= List of Kimba the White Lion characters =

The following is a list of characters from Kimba the White Lion.

==Characters==
- Leo (レオ, Reo) / Kimba
Voiced by (Japanese): Yoshiko Ōta (1965 anime), Takashi Toyama (Go Ahead Leo!), Megumi Hayashibara (1989 anime, cub), Shinnosuke Furumoto (1989 anime, adult), Masane Tsukayama (1997 movie), Taeko Kawata (2009 TV movie)
Voiced by (English): Billie Lou Watt (1965 anime), Enzo Caputo (Go Ahead Leo!), Yvonne Murray (1965 anime redub), Brad Swaile (1989 anime), Dan Green (1997 movie)
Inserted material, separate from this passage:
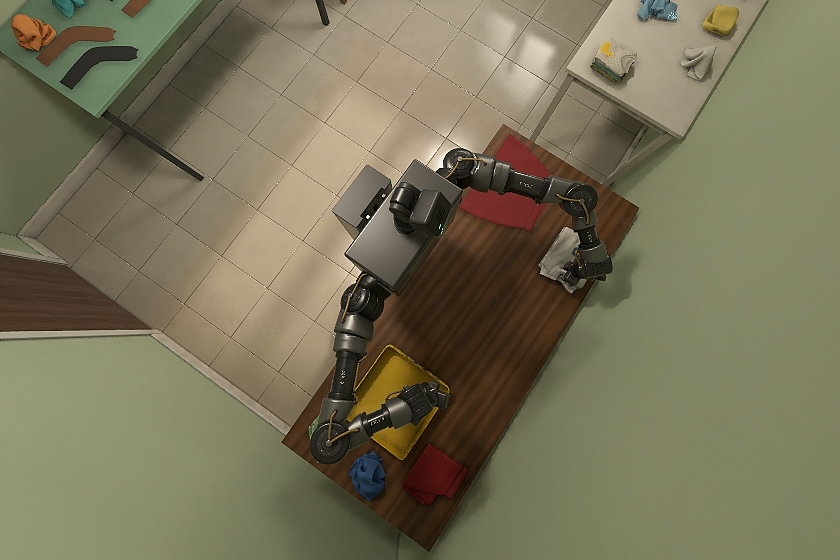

A white lion and the protagonist of the story who, in the original manga, is followed from birth to death. He believes that there would be peace between animals and humans if each understood the other. In the 1997 movie, the lion leads Dr. Moustache and his assistant to Mt. Moon, and he sacrifices himself by falling on Dr. Moustache's kris so that Dr. Moustache will have food and shelter from the cold. In the 2009 TV movie, Leo has poor hunting skills and is acrophobic, always leaping straight up instead of across gaps. In his attack on the facility, he manages to conquer his fear of heights.
- Panja (パンジャ, Panja) / Caesar
Voiced by (Japanese): Asao Koike (1965 anime), Isao Sasaki (1989 anime), Saburō Tokitō (2009 TV movie)
Voiced by (English): Ray Owens (1965 anime)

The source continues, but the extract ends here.